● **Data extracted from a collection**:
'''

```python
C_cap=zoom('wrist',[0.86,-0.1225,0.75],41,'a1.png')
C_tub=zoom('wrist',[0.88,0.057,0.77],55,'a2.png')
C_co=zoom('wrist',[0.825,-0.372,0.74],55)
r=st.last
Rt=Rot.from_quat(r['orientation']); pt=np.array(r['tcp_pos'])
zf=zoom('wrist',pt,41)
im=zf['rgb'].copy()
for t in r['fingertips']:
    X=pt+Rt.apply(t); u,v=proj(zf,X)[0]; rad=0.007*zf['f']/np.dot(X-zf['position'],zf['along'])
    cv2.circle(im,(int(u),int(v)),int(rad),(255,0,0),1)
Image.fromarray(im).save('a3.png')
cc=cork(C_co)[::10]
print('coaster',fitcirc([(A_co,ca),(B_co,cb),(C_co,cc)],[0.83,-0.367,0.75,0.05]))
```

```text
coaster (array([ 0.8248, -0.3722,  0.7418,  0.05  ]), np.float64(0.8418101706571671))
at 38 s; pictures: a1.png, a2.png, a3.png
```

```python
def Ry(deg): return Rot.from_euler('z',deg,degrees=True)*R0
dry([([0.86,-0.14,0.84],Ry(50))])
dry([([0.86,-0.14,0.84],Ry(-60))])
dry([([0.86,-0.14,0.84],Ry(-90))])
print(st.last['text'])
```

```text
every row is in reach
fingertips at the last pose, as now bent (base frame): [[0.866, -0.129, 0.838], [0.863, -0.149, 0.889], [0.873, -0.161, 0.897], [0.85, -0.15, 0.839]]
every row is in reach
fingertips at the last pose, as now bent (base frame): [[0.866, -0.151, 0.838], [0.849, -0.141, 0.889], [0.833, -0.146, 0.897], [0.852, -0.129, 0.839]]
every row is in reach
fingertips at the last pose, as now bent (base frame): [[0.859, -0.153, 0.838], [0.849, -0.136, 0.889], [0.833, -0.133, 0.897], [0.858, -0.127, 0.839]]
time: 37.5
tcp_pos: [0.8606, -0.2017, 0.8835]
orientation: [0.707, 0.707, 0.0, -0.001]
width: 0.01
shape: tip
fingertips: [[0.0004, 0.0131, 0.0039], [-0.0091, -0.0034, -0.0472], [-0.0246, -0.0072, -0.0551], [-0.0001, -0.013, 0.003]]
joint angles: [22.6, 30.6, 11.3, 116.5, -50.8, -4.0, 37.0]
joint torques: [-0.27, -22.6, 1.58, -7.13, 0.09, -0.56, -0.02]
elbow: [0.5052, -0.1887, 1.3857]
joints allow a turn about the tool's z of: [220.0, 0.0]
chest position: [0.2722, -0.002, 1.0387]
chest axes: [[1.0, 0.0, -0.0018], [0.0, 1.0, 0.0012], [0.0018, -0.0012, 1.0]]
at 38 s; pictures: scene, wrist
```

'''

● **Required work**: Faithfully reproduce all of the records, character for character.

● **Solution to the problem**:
```python
C_cap=zoom('wrist',[0.86,-0.1225,0.75],41,'a1.png')
C_tub=zoom('wrist',[0.88,0.057,0.77],55,'a2.png')
C_co=zoom('wrist',[0.825,-0.372,0.74],55)
r=st.last
Rt=Rot.from_quat(r['orientation']); pt=np.array(r['tcp_pos'])
zf=zoom('wrist',pt,41)
im=zf['rgb'].copy()
for t in r['fingertips']:
    X=pt+Rt.apply(t); u,v=proj(zf,X)[0]; rad=0.007*zf['f']/np.dot(X-zf['position'],zf['along'])
    cv2.circle(im,(int(u),int(v)),int(rad),(255,0,0),1)
Image.fromarray(im).save('a3.png')
cc=cork(C_co)[::10]
print('coaster',fitcirc([(A_co,ca),(B_co,cb),(C_co,cc)],[0.83,-0.367,0.75,0.05]))
```

```text
coaster (array([ 0.8248, -0.3722,  0.7418,  0.05  ]), np.float64(0.8418101706571671))
at 38 s; pictures: a1.png, a2.png, a3.png
```

```python
def Ry(deg): return Rot.from_euler('z',deg,degrees=True)*R0
dry([([0.86,-0.14,0.84],Ry(50))])
dry([([0.86,-0.14,0.84],Ry(-60))])
dry([([0.86,-0.14,0.84],Ry(-90))])
print(st.last['text'])
```

```text
every row is in reach
fingertips at the last pose, as now bent (base frame): [[0.866, -0.129, 0.838], [0.863, -0.149, 0.889], [0.873, -0.161, 0.897], [0.85, -0.15, 0.839]]
every row is in reach
fingertips at the last pose, as now bent (base frame): [[0.866, -0.151, 0.838], [0.849, -0.141, 0.889], [0.833, -0.146, 0.897], [0.852, -0.129, 0.839]]
every row is in reach
fingertips at the last pose, as now bent (base frame): [[0.859, -0.153, 0.838], [0.849, -0.136, 0.889], [0.833, -0.133, 0.897], [0.858, -0.127, 0.839]]
time: 37.5
tcp_pos: [0.8606, -0.2017, 0.8835]
orientation: [0.707, 0.707, 0.0, -0.001]
width: 0.01
shape: tip
fingertips: [[0.0004, 0.0131, 0.0039], [-0.0091, -0.0034, -0.0472], [-0.0246, -0.0072, -0.0551], [-0.0001, -0.013, 0.003]]
joint angles: [22.6, 30.6, 11.3, 116.5, -50.8, -4.0, 37.0]
joint torques: [-0.27, -22.6, 1.58, -7.13, 0.09, -0.56, -0.02]
elbow: [0.5052, -0.1887, 1.3857]
joints allow a turn about the tool's z of: [220.0, 0.0]
chest position: [0.2722, -0.002, 1.0387]
chest axes: [[1.0, 0.0, -0.0018], [0.0, 1.0, 0.0012], [0.0018, -0.0012, 1.0]]
at 38 s; pictures: scene, wrist
```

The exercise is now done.